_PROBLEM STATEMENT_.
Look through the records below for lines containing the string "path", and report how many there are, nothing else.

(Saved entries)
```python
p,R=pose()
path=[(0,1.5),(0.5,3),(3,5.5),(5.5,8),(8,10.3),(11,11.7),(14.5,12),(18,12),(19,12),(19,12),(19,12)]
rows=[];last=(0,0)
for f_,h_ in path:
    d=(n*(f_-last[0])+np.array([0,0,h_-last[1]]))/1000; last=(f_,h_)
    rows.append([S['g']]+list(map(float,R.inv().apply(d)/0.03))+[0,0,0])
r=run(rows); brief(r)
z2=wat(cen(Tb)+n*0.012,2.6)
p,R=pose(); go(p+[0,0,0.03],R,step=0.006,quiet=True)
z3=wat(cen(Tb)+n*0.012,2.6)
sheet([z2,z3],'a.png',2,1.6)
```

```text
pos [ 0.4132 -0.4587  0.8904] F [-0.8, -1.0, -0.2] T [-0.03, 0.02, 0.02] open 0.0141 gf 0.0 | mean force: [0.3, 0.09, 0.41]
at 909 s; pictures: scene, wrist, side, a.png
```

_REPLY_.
2